Structure-cytotoxicity relationships were studied for a series of 90 HEPT derivatives by means of multiple linear regression (MLR) and artificial neural network (ANN) techniques. The values of log(1/CC50) (CC50=cytotoxic dose of compound required to reduce the proliferation of normal uninfected MT-4 cells by 50%) of the studied compounds were correlated with the descriptors encoding the chemical structures. Using the pertinent descriptors revealed by the regression analysis, a correlation coefficient of 0.935 ( s=0.149) for the training set ( n=81) was obtained for the ANN model with a 5-6-1 configuration.

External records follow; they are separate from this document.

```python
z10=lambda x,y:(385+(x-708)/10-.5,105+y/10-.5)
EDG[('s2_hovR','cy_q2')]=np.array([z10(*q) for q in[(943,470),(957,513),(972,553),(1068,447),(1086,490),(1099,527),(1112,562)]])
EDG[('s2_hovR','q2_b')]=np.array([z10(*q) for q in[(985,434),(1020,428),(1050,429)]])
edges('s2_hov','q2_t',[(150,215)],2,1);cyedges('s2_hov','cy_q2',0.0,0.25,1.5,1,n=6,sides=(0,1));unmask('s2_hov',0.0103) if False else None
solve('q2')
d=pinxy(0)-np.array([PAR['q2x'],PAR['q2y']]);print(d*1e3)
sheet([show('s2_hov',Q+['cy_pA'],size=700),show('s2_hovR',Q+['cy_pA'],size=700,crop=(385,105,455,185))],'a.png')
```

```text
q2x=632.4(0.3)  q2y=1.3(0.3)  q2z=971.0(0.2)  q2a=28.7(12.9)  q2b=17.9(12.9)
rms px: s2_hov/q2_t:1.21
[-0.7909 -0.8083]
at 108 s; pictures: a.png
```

The results obtained from this study indicate that the cytotoxicity of HEPT derivatives is strongly dependent on hydrophobic factors, mainly log P(R1), and dependent on the steric factors, especially SigmaMW(R3+R4). Comparison of the descriptors' contribution obtained in MLR and ANN analysis shows that the contribution of some of the descriptors to cytotoxicity may be non-linear.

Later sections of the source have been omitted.